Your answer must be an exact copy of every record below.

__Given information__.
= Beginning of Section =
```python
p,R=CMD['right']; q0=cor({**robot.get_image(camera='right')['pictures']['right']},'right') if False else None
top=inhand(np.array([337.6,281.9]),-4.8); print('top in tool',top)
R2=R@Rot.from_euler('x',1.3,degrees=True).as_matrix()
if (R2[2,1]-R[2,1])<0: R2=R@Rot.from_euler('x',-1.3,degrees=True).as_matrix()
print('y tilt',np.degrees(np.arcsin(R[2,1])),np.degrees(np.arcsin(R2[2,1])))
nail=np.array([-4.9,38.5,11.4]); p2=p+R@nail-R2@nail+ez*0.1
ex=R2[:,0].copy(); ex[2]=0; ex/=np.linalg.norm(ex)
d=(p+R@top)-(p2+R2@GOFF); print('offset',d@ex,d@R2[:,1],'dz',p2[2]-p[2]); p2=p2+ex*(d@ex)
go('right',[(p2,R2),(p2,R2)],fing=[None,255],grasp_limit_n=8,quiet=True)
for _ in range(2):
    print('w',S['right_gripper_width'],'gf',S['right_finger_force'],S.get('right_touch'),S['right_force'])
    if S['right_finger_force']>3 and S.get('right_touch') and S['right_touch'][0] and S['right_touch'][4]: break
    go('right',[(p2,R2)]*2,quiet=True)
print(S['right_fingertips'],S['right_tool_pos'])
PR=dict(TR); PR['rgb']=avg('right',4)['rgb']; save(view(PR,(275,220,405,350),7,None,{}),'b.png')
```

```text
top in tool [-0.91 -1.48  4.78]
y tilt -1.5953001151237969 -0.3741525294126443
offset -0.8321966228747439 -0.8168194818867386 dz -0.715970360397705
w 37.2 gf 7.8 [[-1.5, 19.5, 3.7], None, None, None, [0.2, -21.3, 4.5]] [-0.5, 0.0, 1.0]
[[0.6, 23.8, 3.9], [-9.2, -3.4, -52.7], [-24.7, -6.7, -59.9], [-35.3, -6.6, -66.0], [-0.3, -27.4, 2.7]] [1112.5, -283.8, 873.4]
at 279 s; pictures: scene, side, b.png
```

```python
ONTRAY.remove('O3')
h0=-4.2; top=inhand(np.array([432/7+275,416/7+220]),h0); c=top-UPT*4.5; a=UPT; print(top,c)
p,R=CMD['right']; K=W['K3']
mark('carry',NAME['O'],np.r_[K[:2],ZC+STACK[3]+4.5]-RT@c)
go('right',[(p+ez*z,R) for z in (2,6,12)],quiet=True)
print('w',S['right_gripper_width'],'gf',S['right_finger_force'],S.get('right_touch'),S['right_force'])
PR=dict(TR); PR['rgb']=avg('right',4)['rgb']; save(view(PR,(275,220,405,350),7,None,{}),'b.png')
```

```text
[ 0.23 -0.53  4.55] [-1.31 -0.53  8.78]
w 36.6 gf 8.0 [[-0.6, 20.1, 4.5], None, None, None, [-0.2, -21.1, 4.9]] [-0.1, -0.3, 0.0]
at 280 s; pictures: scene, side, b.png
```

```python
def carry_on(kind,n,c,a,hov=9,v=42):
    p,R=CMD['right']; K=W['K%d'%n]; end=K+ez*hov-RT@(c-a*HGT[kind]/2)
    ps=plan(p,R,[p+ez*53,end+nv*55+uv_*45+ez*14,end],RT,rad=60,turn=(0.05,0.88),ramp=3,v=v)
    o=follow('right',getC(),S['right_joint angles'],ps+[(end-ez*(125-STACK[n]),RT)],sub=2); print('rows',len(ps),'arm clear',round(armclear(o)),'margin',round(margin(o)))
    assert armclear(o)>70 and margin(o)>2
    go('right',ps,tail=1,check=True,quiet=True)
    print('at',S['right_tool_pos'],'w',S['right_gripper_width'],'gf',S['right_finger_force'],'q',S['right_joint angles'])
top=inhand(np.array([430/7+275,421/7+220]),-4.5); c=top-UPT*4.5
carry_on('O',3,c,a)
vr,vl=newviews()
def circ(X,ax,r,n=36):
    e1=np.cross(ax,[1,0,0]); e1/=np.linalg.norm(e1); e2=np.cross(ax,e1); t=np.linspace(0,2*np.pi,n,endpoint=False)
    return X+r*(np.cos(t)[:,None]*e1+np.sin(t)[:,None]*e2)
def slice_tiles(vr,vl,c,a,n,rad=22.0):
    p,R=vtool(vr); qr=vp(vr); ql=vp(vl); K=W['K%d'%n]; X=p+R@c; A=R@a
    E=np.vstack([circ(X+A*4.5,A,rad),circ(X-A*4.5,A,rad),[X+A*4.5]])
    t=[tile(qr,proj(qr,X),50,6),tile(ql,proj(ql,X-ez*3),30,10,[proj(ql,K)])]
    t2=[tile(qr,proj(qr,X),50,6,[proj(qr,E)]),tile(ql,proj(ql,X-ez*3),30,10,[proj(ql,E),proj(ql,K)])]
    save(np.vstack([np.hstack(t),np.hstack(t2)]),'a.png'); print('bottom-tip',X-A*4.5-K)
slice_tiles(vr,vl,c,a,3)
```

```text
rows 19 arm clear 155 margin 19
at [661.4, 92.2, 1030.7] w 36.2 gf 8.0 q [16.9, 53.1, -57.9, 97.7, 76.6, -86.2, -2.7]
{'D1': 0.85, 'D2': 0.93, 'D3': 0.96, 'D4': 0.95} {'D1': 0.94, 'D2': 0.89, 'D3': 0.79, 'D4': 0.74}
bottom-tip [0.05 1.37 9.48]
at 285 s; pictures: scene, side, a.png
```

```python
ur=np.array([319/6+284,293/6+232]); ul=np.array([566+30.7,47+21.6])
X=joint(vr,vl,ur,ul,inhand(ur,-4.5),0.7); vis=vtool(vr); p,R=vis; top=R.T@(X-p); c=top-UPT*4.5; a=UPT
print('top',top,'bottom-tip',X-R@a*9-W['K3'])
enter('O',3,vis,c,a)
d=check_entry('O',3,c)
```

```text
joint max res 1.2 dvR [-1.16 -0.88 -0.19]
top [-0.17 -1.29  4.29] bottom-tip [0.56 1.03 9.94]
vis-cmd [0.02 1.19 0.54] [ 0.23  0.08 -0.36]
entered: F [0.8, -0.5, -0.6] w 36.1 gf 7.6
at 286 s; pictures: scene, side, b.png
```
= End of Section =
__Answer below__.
```python
p,R=CMD['right']; q0=cor({**robot.get_image(camera='right')['pictures']['right']},'right') if False else None
top=inhand(np.array([337.6,281.9]),-4.8); print('top in tool',top)
R2=R@Rot.from_euler('x',1.3,degrees=True).as_matrix()
if (R2[2,1]-R[2,1])<0: R2=R@Rot.from_euler('x',-1.3,degrees=True).as_matrix()
print('y tilt',np.degrees(np.arcsin(R[2,1])),np.degrees(np.arcsin(R2[2,1])))
nail=np.array([-4.9,38.5,11.4]); p2=p+R@nail-R2@nail+ez*0.1
ex=R2[:,0].copy(); ex[2]=0; ex/=np.linalg.norm(ex)
d=(p+R@top)-(p2+R2@GOFF); print('offset',d@ex,d@R2[:,1],'dz',p2[2]-p[2]); p2=p2+ex*(d@ex)
go('right',[(p2,R2),(p2,R2)],fing=[None,255],grasp_limit_n=8,quiet=True)
for _ in range(2):
    print('w',S['right_gripper_width'],'gf',S['right_finger_force'],S.get('right_touch'),S['right_force'])
    if S['right_finger_force']>3 and S.get('right_touch') and S['right_touch'][0] and S['right_touch'][4]: break
    go('right',[(p2,R2)]*2,quiet=True)
print(S['right_fingertips'],S['right_tool_pos'])
PR=dict(TR); PR['rgb']=avg('right',4)['rgb']; save(view(PR,(275,220,405,350),7,None,{}),'b.png')
```

```text
top in tool [-0.91 -1.48  4.78]
y tilt -1.5953001151237969 -0.3741525294126443
offset -0.8321966228747439 -0.8168194818867386 dz -0.715970360397705
w 37.2 gf 7.8 [[-1.5, 19.5, 3.7], None, None, None, [0.2, -21.3, 4.5]] [-0.5, 0.0, 1.0]
[[0.6, 23.8, 3.9], [-9.2, -3.4, -52.7], [-24.7, -6.7, -59.9], [-35.3, -6.6, -66.0], [-0.3, -27.4, 2.7]] [1112.5, -283.8, 873.4]
at 279 s; pictures: scene, side, b.png
```

```python
ONTRAY.remove('O3')
h0=-4.2; top=inhand(np.array([432/7+275,416/7+220]),h0); c=top-UPT*4.5; a=UPT; print(top,c)
p,R=CMD['right']; K=W['K3']
mark('carry',NAME['O'],np.r_[K[:2],ZC+STACK[3]+4.5]-RT@c)
go('right',[(p+ez*z,R) for z in (2,6,12)],quiet=True)
print('w',S['right_gripper_width'],'gf',S['right_finger_force'],S.get('right_touch'),S['right_force'])
PR=dict(TR); PR['rgb']=avg('right',4)['rgb']; save(view(PR,(275,220,405,350),7,None,{}),'b.png')
```

```text
[ 0.23 -0.53  4.55] [-1.31 -0.53  8.78]
w 36.6 gf 8.0 [[-0.6, 20.1, 4.5], None, None, None, [-0.2, -21.1, 4.9]] [-0.1, -0.3, 0.0]
at 280 s; pictures: scene, side, b.png
```

```python
def carry_on(kind,n,c,a,hov=9,v=42):
    p,R=CMD['right']; K=W['K%d'%n]; end=K+ez*hov-RT@(c-a*HGT[kind]/2)
    ps=plan(p,R,[p+ez*53,end+nv*55+uv_*45+ez*14,end],RT,rad=60,turn=(0.05,0.88),ramp=3,v=v)
    o=follow('right',getC(),S['right_joint angles'],ps+[(end-ez*(125-STACK[n]),RT)],sub=2); print('rows',len(ps),'arm clear',round(armclear(o)),'margin',round(margin(o)))
    assert armclear(o)>70 and margin(o)>2
    go('right',ps,tail=1,check=True,quiet=True)
    print('at',S['right_tool_pos'],'w',S['right_gripper_width'],'gf',S['right_finger_force'],'q',S['right_joint angles'])
top=inhand(np.array([430/7+275,421/7+220]),-4.5); c=top-UPT*4.5
carry_on('O',3,c,a)
vr,vl=newviews()
def circ(X,ax,r,n=36):
    e1=np.cross(ax,[1,0,0]); e1/=np.linalg.norm(e1); e2=np.cross(ax,e1); t=np.linspace(0,2*np.pi,n,endpoint=False)
    return X+r*(np.cos(t)[:,None]*e1+np.sin(t)[:,None]*e2)
def slice_tiles(vr,vl,c,a,n,rad=22.0):
    p,R=vtool(vr); qr=vp(vr); ql=vp(vl); K=W['K%d'%n]; X=p+R@c; A=R@a
    E=np.vstack([circ(X+A*4.5,A,rad),circ(X-A*4.5,A,rad),[X+A*4.5]])
    t=[tile(qr,proj(qr,X),50,6),tile(ql,proj(ql,X-ez*3),30,10,[proj(ql,K)])]
    t2=[tile(qr,proj(qr,X),50,6,[proj(qr,E)]),tile(ql,proj(ql,X-ez*3),30,10,[proj(ql,E),proj(ql,K)])]
    save(np.vstack([np.hstack(t),np.hstack(t2)]),'a.png'); print('bottom-tip',X-A*4.5-K)
slice_tiles(vr,vl,c,a,3)
```

```text
rows 19 arm clear 155 margin 19
at [661.4, 92.2, 1030.7] w 36.2 gf 8.0 q [16.9, 53.1, -57.9, 97.7, 76.6, -86.2, -2.7]
{'D1': 0.85, 'D2': 0.93, 'D3': 0.96, 'D4': 0.95} {'D1': 0.94, 'D2': 0.89, 'D3': 0.79, 'D4': 0.74}
bottom-tip [0.05 1.37 9.48]
at 285 s; pictures: scene, side, a.png
```

```python
ur=np.array([319/6+284,293/6+232]); ul=np.array([566+30.7,47+21.6])
X=joint(vr,vl,ur,ul,inhand(ur,-4.5),0.7); vis=vtool(vr); p,R=vis; top=R.T@(X-p); c=top-UPT*4.5; a=UPT
print('top',top,'bottom-tip',X-R@a*9-W['K3'])
enter('O',3,vis,c,a)
d=check_entry('O',3,c)
```

```text
joint max res 1.2 dvR [-1.16 -0.88 -0.19]
top [-0.17 -1.29  4.29] bottom-tip [0.56 1.03 9.94]
vis-cmd [0.02 1.19 0.54] [ 0.23  0.08 -0.36]
entered: F [0.8, -0.5, -0.6] w 36.1 gf 7.6
at 286 s; pictures: scene, side, b.png
```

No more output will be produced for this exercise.